Turkey is member of customs union of europe. They can trade with whomever. And they do. So, it doesnt matter, if they are full member of EU or not.
It does matter,you should first check out if matters or not.
Here’s your starter for ten: what’s the difference between a free trade area and a customs union? It might sound like a technical question, but it goes to the heart of our relationship with the EU. And it’s becoming increasingly clear that lots of people, including economics correspondents, don’t really know the answer, which makes it hard to have a meaningful debate about our options.
A free trade area is a group of states which have eliminated most or all tariffs and quotas on their trade. Sometimes, their agreement covers only manufactured goods and commodities. Sometimes it applies to services, too. In a few cases, it incorporates free movement of labour. Examples of free trade areas are Nafta (Canada, the United States and Mexico) and ASEAN (ten South East Asian states).
A customs union involves internal free trade, but also a common external tariff. Its members surrender their separate commercial policies, and give up the right to sign trade agreements. Instead, trade negotiations are conducted, and treaties signed, by the bloc as a whole. Customs unions often exist where one state administers another, or where a tiny nation contracts out its trade policy to a larger neighbour: Swaziland and Lesotho are in a customs union with South Africa, Liechtenstein with Switzerland, Israel with the Palestinian territories. Other than the EU, the two chief customs unions on the planet are Mercosur and the Andean Community. (Though Brussels was so heavily involved in launching these two blocs that they might almost be considered
creatures of the EU).
One way to think of the difference is this: Nafta could accept Britain while allowing it to enjoy free trade with the EU; but the reverse is not true.

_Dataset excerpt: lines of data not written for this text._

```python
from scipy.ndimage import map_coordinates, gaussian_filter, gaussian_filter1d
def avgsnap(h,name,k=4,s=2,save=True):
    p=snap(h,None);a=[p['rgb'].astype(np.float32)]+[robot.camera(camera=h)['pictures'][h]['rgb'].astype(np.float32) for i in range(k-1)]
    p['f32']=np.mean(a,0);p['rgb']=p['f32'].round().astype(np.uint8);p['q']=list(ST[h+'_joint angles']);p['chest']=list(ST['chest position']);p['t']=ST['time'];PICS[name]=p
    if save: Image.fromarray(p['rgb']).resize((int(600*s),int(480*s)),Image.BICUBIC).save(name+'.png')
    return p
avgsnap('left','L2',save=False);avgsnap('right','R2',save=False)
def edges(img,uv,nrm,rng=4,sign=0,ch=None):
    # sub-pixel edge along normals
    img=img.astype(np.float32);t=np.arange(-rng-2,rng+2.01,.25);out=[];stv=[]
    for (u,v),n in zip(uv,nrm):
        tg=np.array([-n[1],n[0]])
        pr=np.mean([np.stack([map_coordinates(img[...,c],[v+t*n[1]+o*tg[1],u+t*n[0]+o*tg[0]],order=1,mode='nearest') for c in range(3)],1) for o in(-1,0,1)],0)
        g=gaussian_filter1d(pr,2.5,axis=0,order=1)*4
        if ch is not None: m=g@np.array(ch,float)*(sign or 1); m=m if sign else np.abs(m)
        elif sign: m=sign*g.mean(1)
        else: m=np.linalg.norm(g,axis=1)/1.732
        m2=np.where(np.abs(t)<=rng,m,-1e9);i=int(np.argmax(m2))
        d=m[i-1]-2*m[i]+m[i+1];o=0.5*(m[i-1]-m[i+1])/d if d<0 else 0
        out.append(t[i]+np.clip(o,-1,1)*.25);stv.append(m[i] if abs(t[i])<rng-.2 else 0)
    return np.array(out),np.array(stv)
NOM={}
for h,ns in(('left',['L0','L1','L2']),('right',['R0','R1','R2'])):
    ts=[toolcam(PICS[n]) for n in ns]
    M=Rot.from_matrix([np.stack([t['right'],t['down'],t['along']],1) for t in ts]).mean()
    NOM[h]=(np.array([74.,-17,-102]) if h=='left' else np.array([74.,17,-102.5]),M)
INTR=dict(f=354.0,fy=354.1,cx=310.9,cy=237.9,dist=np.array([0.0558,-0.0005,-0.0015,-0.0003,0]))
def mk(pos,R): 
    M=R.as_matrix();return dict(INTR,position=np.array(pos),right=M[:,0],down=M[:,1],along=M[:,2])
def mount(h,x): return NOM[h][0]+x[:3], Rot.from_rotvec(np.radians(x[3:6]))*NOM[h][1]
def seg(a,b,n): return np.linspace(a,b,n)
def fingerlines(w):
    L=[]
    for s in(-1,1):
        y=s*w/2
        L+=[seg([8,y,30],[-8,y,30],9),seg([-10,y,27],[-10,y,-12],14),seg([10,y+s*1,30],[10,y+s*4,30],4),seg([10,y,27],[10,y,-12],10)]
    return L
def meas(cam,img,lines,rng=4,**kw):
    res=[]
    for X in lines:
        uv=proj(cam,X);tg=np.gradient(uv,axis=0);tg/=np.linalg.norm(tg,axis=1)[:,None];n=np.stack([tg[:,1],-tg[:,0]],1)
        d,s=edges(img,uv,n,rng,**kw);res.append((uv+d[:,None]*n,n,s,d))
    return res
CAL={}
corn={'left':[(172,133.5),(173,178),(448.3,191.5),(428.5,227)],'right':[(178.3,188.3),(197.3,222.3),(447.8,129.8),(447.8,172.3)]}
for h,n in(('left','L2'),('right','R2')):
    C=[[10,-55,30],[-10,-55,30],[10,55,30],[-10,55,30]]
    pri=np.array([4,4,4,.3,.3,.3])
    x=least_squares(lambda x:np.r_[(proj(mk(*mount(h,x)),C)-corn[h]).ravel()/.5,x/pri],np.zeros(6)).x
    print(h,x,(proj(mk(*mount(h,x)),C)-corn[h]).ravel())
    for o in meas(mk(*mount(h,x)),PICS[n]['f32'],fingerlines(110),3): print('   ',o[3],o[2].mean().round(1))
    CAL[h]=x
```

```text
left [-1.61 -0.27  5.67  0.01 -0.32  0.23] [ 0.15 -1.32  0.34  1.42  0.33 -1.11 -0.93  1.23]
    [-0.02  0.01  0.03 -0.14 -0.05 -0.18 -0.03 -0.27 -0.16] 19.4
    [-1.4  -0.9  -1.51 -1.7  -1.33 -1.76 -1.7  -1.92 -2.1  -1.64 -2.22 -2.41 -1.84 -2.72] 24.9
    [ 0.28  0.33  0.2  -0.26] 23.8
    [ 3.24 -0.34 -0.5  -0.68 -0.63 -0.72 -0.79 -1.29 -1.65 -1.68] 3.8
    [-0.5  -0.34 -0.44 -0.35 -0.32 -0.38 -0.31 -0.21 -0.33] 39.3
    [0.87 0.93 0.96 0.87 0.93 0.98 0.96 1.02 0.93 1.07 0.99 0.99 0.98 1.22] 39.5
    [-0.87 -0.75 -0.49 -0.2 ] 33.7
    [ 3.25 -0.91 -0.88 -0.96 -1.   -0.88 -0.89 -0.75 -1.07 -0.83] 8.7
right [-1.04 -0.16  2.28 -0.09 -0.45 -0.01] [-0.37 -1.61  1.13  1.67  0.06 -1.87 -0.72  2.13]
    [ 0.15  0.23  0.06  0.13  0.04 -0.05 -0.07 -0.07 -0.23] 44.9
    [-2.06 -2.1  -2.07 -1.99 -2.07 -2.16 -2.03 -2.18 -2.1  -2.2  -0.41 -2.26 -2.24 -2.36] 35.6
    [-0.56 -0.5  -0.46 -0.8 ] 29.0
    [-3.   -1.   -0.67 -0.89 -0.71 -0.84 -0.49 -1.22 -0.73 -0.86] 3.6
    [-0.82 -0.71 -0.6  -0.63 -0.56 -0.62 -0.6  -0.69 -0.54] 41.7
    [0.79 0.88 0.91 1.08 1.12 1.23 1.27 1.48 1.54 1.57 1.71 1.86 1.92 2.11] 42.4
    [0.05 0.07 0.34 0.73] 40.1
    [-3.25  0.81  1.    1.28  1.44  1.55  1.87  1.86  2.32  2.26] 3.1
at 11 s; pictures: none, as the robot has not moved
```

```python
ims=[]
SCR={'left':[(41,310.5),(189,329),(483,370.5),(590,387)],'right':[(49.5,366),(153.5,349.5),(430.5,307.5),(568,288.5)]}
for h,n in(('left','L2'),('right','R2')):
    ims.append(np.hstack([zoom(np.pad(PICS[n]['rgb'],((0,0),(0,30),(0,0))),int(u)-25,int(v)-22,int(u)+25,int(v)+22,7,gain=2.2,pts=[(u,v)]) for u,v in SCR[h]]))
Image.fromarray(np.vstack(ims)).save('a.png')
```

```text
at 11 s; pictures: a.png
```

The two models coexist in Europe. EFTA is a free trade area. Its members buy and sell unrestrictedly with each other and with the EU. They can also
sign commercial accords with non-European countries. Switzerland, for example, has signed a free trade agreement with Canada, and is negotiating one with China.
Britain, despite its historical links to Canada, can’t sign such an accord. Nor can it press home the advantage of its growing exports to China (up 40 per cent in two years, as the PM delightedly told his party conference). In both cases, it must wait for the EU to negotiate on its behalf.

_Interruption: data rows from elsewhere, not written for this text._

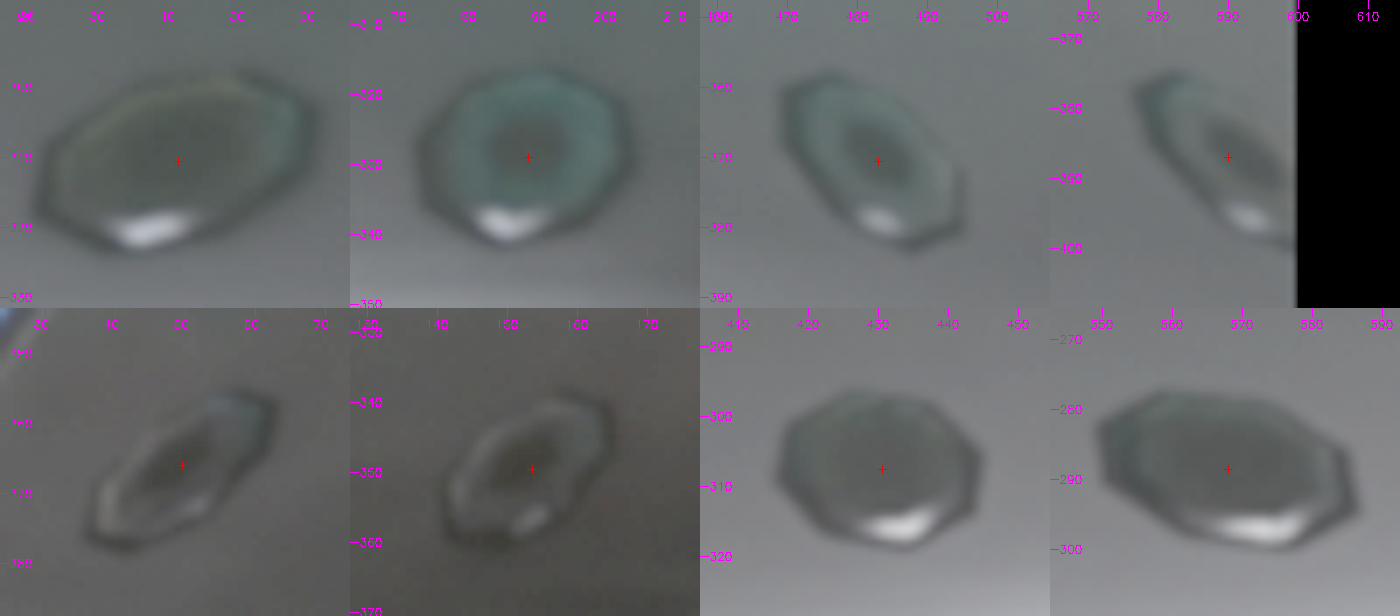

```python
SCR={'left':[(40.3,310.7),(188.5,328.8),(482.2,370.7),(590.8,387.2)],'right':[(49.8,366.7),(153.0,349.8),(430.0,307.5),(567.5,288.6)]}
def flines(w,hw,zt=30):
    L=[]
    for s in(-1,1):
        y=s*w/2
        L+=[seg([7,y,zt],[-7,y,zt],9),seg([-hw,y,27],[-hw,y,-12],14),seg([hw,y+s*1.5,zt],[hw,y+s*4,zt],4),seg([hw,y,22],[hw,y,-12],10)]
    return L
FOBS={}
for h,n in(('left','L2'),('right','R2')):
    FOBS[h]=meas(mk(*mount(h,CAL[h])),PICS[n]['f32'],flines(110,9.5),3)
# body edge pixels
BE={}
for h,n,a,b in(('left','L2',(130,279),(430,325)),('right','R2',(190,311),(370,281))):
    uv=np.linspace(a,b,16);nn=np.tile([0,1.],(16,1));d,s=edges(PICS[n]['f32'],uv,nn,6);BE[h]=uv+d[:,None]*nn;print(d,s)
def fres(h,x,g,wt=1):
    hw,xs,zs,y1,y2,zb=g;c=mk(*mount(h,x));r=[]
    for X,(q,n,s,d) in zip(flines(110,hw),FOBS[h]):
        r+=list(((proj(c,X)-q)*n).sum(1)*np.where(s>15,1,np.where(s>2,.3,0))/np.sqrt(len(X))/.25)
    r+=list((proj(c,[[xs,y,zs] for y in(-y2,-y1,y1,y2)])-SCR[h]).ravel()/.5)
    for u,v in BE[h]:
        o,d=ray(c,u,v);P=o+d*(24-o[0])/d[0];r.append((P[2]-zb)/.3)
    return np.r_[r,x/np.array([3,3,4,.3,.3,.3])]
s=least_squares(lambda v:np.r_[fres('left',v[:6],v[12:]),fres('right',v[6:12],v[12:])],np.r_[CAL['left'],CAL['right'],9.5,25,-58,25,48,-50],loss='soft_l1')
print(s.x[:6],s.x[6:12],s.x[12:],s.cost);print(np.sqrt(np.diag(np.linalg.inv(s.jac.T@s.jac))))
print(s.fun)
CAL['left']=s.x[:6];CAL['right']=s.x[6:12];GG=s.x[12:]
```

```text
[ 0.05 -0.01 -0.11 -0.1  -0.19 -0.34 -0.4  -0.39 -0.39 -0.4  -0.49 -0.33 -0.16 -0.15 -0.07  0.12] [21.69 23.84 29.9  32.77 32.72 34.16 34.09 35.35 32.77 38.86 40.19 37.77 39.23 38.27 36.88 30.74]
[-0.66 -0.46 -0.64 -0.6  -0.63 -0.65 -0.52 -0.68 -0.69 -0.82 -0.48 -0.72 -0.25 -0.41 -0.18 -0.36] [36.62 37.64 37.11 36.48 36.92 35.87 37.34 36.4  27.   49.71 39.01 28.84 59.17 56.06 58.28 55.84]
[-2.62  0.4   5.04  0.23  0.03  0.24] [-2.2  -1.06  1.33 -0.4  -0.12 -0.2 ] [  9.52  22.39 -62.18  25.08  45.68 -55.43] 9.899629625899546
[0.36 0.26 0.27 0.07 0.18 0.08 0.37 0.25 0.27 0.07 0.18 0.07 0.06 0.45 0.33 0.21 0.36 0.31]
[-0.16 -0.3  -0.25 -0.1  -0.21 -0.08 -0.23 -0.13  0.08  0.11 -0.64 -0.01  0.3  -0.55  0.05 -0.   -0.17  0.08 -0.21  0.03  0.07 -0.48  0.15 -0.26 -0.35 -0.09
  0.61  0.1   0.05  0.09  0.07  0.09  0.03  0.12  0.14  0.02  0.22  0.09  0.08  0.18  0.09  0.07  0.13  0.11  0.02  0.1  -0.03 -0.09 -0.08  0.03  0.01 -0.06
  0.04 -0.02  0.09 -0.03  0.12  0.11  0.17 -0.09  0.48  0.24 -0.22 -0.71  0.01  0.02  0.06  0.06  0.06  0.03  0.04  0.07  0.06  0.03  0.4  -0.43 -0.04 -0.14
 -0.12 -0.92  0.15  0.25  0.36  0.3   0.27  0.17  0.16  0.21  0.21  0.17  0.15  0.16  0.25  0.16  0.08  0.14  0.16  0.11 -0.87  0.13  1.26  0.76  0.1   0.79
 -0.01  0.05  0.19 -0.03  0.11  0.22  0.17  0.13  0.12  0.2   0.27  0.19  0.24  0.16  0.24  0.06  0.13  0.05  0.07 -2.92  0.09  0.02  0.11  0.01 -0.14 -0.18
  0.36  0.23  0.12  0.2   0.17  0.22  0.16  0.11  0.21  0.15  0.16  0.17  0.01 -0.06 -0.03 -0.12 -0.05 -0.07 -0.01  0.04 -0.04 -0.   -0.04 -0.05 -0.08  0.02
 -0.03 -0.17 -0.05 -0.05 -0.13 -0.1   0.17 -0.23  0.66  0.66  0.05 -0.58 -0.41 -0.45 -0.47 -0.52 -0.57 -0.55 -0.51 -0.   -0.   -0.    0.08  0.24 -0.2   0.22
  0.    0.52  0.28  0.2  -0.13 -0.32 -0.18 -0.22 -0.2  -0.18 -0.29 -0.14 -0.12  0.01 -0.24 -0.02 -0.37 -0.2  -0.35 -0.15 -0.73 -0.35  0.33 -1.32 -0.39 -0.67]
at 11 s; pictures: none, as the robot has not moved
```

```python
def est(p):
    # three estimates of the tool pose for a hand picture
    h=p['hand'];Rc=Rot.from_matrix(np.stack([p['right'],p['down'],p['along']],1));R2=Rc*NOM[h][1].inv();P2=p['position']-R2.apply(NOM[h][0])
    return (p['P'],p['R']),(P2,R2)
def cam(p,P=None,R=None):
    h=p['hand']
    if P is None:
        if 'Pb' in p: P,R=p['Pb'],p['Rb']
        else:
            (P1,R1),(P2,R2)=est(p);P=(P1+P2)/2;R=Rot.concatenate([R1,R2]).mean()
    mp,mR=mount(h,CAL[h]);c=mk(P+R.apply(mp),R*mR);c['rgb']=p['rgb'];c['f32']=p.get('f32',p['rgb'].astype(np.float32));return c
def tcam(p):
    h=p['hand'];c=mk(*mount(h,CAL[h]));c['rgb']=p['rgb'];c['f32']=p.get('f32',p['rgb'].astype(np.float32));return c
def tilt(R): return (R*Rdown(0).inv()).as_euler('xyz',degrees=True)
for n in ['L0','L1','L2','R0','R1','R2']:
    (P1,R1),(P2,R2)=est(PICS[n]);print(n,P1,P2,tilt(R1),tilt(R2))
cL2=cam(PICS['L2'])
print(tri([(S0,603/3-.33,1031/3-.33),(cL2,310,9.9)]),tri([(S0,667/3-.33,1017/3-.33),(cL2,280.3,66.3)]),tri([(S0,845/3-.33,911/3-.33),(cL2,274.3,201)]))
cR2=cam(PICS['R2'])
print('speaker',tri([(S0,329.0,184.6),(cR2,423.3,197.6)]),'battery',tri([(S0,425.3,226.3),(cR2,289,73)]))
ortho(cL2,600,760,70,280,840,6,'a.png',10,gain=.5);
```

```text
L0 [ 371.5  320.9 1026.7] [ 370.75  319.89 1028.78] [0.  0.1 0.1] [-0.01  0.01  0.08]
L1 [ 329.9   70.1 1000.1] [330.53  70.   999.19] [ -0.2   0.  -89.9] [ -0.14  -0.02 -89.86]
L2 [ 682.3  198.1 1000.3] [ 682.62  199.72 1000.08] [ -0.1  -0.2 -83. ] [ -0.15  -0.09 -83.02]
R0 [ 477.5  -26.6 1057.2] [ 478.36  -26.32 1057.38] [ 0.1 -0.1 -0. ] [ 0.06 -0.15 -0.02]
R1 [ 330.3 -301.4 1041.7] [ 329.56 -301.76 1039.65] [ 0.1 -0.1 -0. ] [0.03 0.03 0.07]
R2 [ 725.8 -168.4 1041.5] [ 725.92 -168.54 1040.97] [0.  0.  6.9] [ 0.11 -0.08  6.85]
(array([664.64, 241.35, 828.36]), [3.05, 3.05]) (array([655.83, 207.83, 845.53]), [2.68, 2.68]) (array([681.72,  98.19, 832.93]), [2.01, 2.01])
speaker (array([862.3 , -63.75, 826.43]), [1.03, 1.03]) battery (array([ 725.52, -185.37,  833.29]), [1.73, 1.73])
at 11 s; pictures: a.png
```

We suffer disproportionately from the EU’s common commercial policy because we conduct an exceptionally high percentage of our trade outside Europe. In 2011, non-EU markets accounted for 57 per cent of our exports; the equivalent figure for Belgium was 22 per cent. The EU’s Common External Tariff averages between five and nine per cent – higher than Britain had in the 1920s.
The optimum deal for the United Kingdom is surely to be in a European free trade area but not in a customs union. Again and again, we have been forced to sign less liberal accords than we would have negotiated bilaterally in order to accommodate some protectionist interest on the Continent.
And, of course, membership of the customs union has sundered us from our hinterland. Among the countries with which the EU has negotiated no trade deals at all, beyond the WTO minimum, are the United States, Australia and New Zealand (it is lumberingly getting around to talking to Canada, long after Norway and Switzerland signed their own treaties there).
This is, oddly enough, more of a disadvantage now than it was 40 years ago, because the Commonwealth has grown much faster than the EU, and is forecast to grow at an astonishing 7.3 per cent annually for the next five years. We have purchased membership of a stagnant customs union at the expense of free trade with growing global markets.
Why isn’t this a bigger talking point? Why don’t we hear the statistics more often? Precisely because trade policy ceased to be an issue when we handed it over to Brussels in 1973. In other countries, commercial accords are the major component of foreign policy. Legislators debate them all the time. Journalists take sides. Academics publish detailed papers. Here, as in other EU states, trade has more or less disappeared from public discourse.
Btw,full members have benefits like help in infrastructure and agricultural development,Turkey would get more then France who gets the most now.